We have reached a historic point, where artificial intelligence (AI) is unleashing the next level of human efficiency. We haven’t achieved artificial general intelligence (AGI), nowhere near close, but we will see increasing applications of AI in diverse verticals. Enterprise operations will be one of the first domains that will see significant impact with this shift.
Rapidly declining hardware costs, increasing availability of operational data, and recent modelling breakthroughs are enabling a tectonic transformation for the way enterprises will run their operations. We believe the future of enterprise IT and telecommunication networks will be more data driven, proactive, efficient, and less chaotic, which in turn will enable more innovation.
BMC’s application of GPT technology
Our mission here at BMC is to enable efficient digital enterprises. We believe the next level of efficiency in enterprise operations will require near real-time processing of operational data (observational and control plane data from infrastructure, applications, and end users) such that AI can establish an unadulterated view of reality, while ticket, incident, and change data (the activities of humans touching these systems) inform it on how human beings have been responding to issues native to the environment and business.
BMC HelixGPT, the working name for emerging GPT technology, integrates all these traditionally siloed data sources together to derive actionable insights for anomalies and autonomous resolution for mundane issues.
For this purpose, we have architected an AI platform that distills operational data into actionable insights (more on this later). It’s a pipeline of AI models that automates L1/L2 IT analyst use cases (anomaly detection, root cause analysis, and mitigation) by eyeballing operational data from IT or telecom services.

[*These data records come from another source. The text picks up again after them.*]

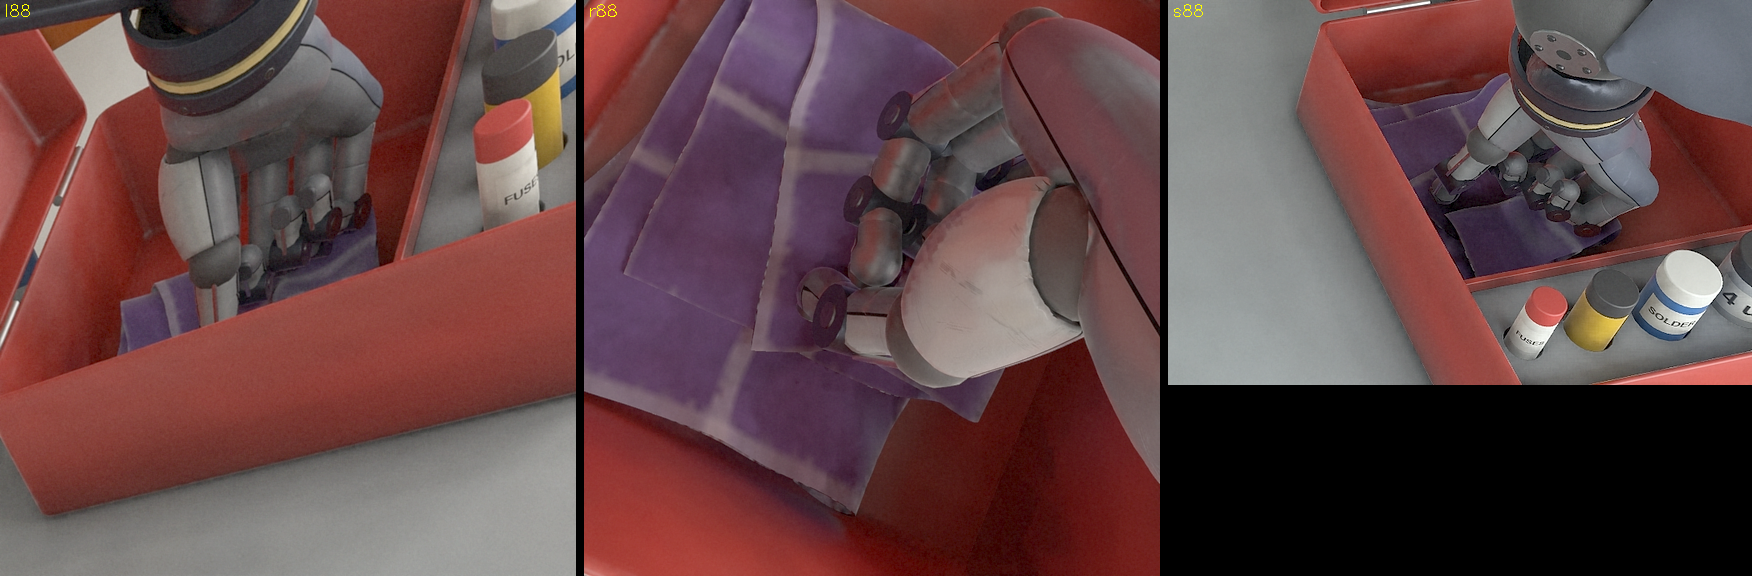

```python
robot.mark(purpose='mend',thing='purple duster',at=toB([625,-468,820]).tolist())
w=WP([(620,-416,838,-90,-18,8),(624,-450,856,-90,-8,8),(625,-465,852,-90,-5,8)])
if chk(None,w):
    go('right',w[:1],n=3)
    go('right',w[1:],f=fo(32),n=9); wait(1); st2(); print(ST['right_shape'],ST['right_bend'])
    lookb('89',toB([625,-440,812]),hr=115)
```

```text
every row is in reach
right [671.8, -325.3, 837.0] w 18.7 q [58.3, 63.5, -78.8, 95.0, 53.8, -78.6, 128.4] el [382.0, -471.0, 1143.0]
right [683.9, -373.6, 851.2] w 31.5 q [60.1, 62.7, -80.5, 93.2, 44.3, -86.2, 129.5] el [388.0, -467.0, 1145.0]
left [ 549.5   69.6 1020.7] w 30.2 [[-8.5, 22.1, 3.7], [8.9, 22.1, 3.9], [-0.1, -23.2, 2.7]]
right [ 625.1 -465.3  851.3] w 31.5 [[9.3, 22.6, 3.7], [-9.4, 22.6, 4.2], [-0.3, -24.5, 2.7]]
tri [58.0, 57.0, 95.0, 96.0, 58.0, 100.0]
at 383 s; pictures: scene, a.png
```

We ingest and integrate operational data from all observable layers. We distill anomalous patterns from metrics and logs into events and correlate them with all sorts of other events and change data in the system, with the help of topological data sources. The result of our operational data analysis is neatly packaged insights that we call Situations. Situations are causally ordered event chains that allow us to do root cause analysis and fingerprinting of repeat issues. They also give us a corpus of event patterns, which we then use to build predictive models around brewing problems. Our data pipeline looks roughly like the following diagram.

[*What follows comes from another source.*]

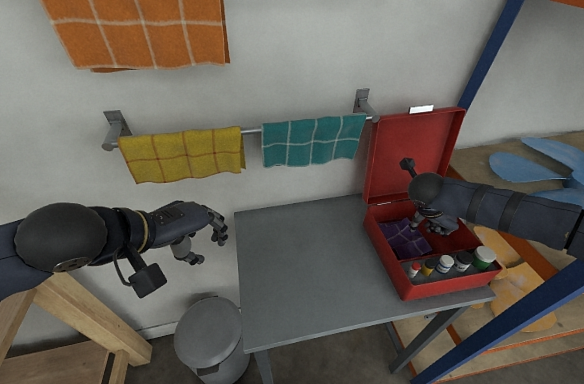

In our observation, telecom networks and sufficiently complex IT services often create tribal support groups around different layers of their architectures. Telecom businesses, for instance, span several related but distinct domains. These domains are vastly different from each other as they cover operational characteristics of facilities and buildings (power, cooling, etc.), transmission networks (aggregate data networks across vast geographies), core IP/WAN (high throughput networking for software definable circuits), network services (dynamic network definitions), and end user services (services rendered/metered for a customer). Operational knowledge about these domains is often recorded in ticket resolutions but gets trapped in different systems, authored by and catering towards different subject matter experts.
We leverage these tribal resolutions by tapping into ticket worklogs. We separate redundant entries from actual resolutions and use these resolutions to train a large neural network that complements a Generative Pretrained Transformer (GPT) model, as shown in the below diagram.
We are very excited about recent developments in GPT models, as they have validated our approach to solving full-cycle assurance. We have been using a GPT model to explain our insights to operators as a part of BMC HelixGPT, and we have now started to decorate our root-cause insights with ticket resolution-based prescriptions. We constrain our GPT with a domain and tenant-specific model that continuously learns resolutions from subject matter experts (SMEs) in the organization—hence the phrase “expert of (your) systems”—and prompt our GPT with root-cause analysis we conduct using observational data in prior steps in our AI architecture.
We developed this model to keep the insights provided by BMC Helix human-relatable and, yet, still specific to the enterprise so answers are based on your organization’s expertise.